I need to be able to instantiate various case classes through reflection, both by figuring out the argument types of the constructor, as well as invoking the constructor with all default arguments.
I've come as far as this:
import reflect.runtime.{universe => ru}
val m = ru.runtimeMirror(getClass.getClassLoader)
case class Bar(i: Int = 33)
val tpe = ru.typeOf[Bar]
val classBar = tpe.typeSymbol.asClass
val cm = m.reflectClass(classBar)
val ctor = tpe.declaration(ru.nme.CONSTRUCTOR).asMethod
val ctorm = cm.reflectConstructor(ctor)
// figuring out arg types
val arg1 = ctor.paramss.head.head
arg1.typeSignature =:= ru.typeOf[Int] // true
// etc.
// instantiating with given args
val p = ctorm(33)
Now the missing part:
val p2 = ctorm() // IllegalArgumentException: wrong number of arguments
So how can I create p2 with the default arguments of Bar, i.e. what would be Bar() without reflection.
So in the linked question, the :power REPL uses internal API, which means that defaultGetterName is not available, so we need to construct that from hand. An adoption from #som-snytt 's answer:
def newDefault[A](implicit t: reflect.ClassTag[A]): A = {
import reflect.runtime.{universe => ru, currentMirror => cm}
val clazz = cm.classSymbol(t.runtimeClass)
val mod = clazz.companionSymbol.asModule
val im = cm.reflect(cm.reflectModule(mod).instance)
val ts = im.symbol.typeSignature
val mApply = ts.member(ru.newTermName("apply")).asMethod
val syms = mApply.paramss.flatten
val args = syms.zipWithIndex.map { case (p, i) =>
val mDef = ts.member(ru.newTermName(s"apply$$default$$${i+1}")).asMethod
im.reflectMethod(mDef)()
}
im.reflectMethod(mApply)(args: _*).asInstanceOf[A]
}
case class Foo(bar: Int = 33)
val f = newDefault[Foo] // ok
Is this really the shortest path?
Not minimized... and not endorsing...
scala> import scala.reflect.runtime.universe
import scala.reflect.runtime.universe
scala> import scala.reflect.internal.{ Definitions, SymbolTable, StdNames }
import scala.reflect.internal.{Definitions, SymbolTable, StdNames}
scala> val ds = universe.asInstanceOf[Definitions with SymbolTable with StdNames]
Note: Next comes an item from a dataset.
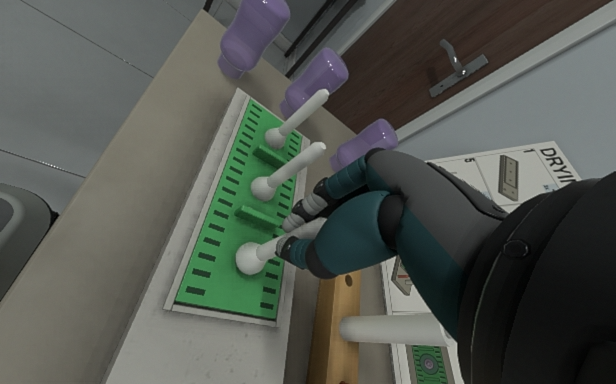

ds: scala.reflect.internal.Definitions with scala.reflect.internal.SymbolTable with scala.reflect.internal.StdNames = scala.reflect.runtime.JavaUniverse#52a16a10
scala> val n = ds.newTermName("foo")
n: ds.TermName = foo
scala> ds.nme.defaultGetterName(n,1)
res1: ds.TermName = foo$default$1
Here's a working version that you can copy into your codebase:
import scala.reflect.api
import scala.reflect.api.{TypeCreator, Universe}
import scala.reflect.runtime.universe._
object Maker {
val mirror = runtimeMirror(getClass.getClassLoader)
var makerRunNumber = 1
def apply[T: TypeTag]: T = {
val method = typeOf[T].companion.decl(TermName("apply")).asMethod
val params = method.paramLists.head
val args = params.map { param =>
makerRunNumber += 1
param.info match {
case t if t <:< typeOf[Enumeration#Value] => chooseEnumValue(convert(t).asInstanceOf[TypeTag[_ <: Enumeration]])
case t if t =:= typeOf[Int] => makerRunNumber
case t if t =:= typeOf[Long] => makerRunNumber
case t if t =:= typeOf[Date] => new Date(Time.now.inMillis)
case t if t <:< typeOf[Option[_]] => None
case t if t =:= typeOf[String] && param.name.decodedName.toString.toLowerCase.contains("email") => s"random-$arbitrary#give.asia"
case t if t =:= typeOf[String] => s"arbitrary-$makerRunNumber"
case t if t =:= typeOf[Boolean] => false
case t if t <:< typeOf[Seq[_]] => List.empty
case t if t <:< typeOf[Map[_, _]] => Map.empty
// Add more special cases here.
case t if isCaseClass(t) => apply(convert(t))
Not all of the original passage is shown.